Saturday, March 07, 2009

March 9 Building Art From Historical Reference and Building Things That Don't Fall Down

I am finding it difficult to describe the neo-baroque rearrangement of samples in the context of cultural history by artist J. Morgan Puett. Her work ranges event, installation, food, architecture and clothing as well as creating environments for artist residency and social practice in the form of workshop. I would just say that the work has great potential at reaching the contemporary art nay sayers in the culture wars.

The best art engages the viewer emotionally and intellectually. The intellectual engagement is sometimes over dependent on a prior knowledge of insider language learned in art school or time consuming engagement with the contemporary art world. Using that language wisely is essential, but the artist will be more effective if the casual viewer or child can also connect with an idea in the art.
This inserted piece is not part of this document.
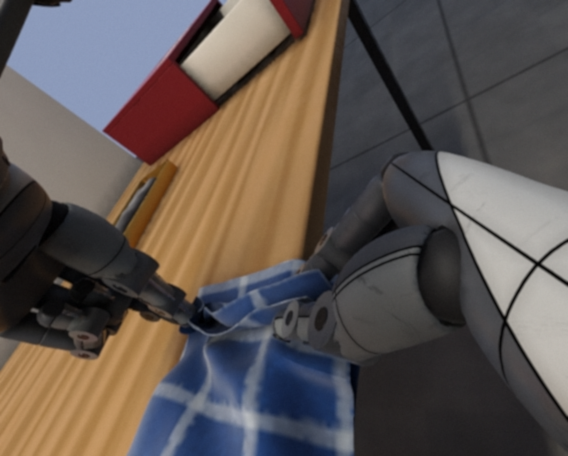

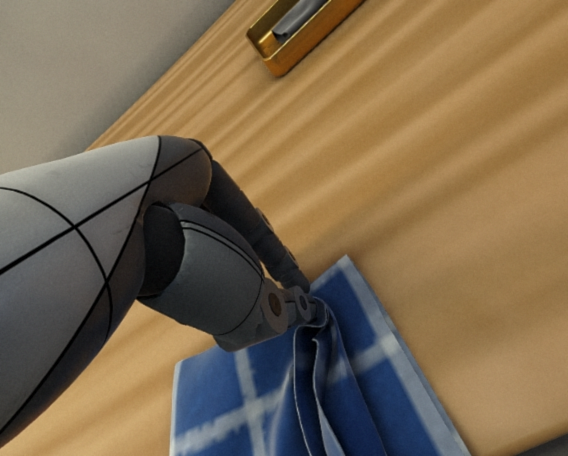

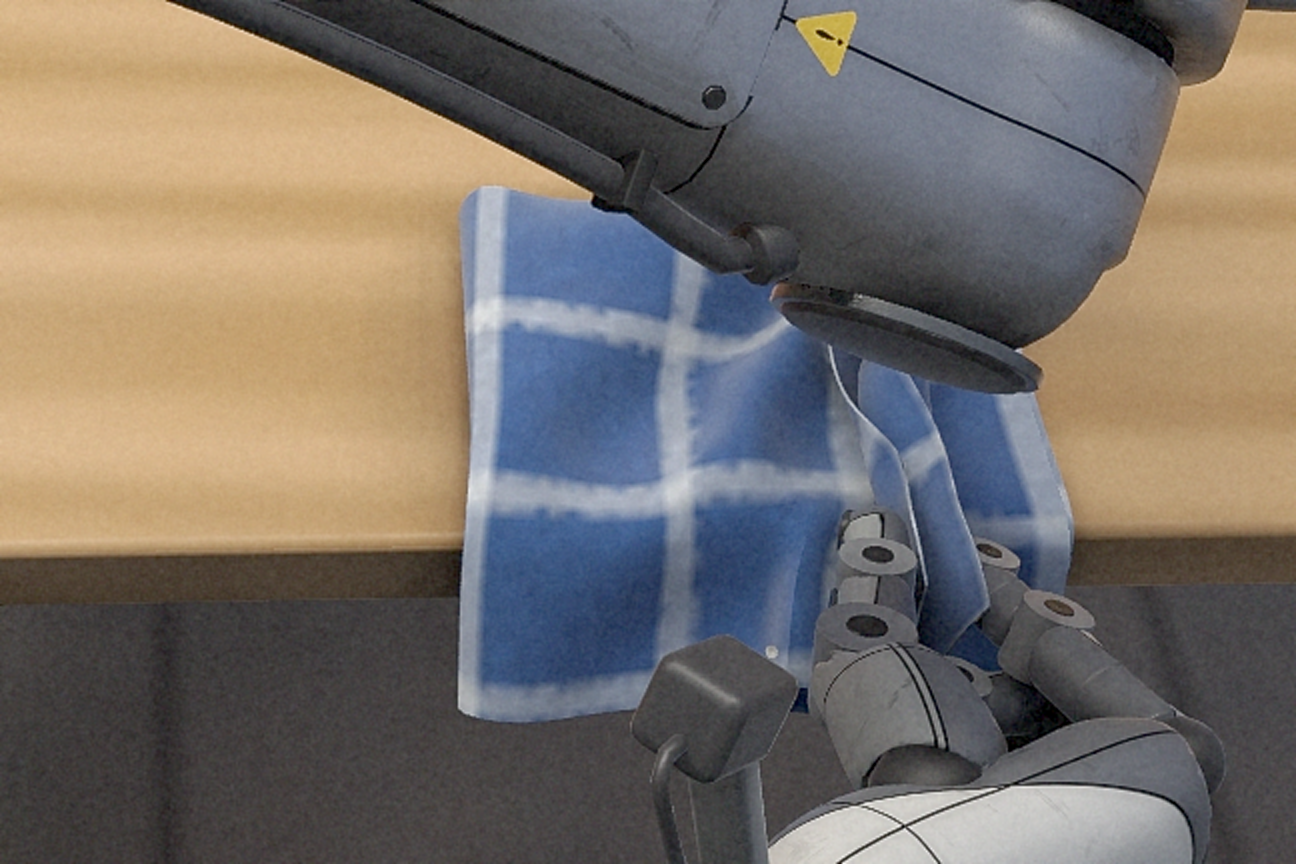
Emotional engagement can enter by association with previously tagged experience for the viewer. It can also enter in the interplay between the familiar and the novel, responses I'm convinced have a biological basis in brain receptors we all share. The familiar is reassuring comfort food, gemütlichkeit, family, home, tradition. The novel is the shock, joy, curiosity, thrill or unexpected humor of the new.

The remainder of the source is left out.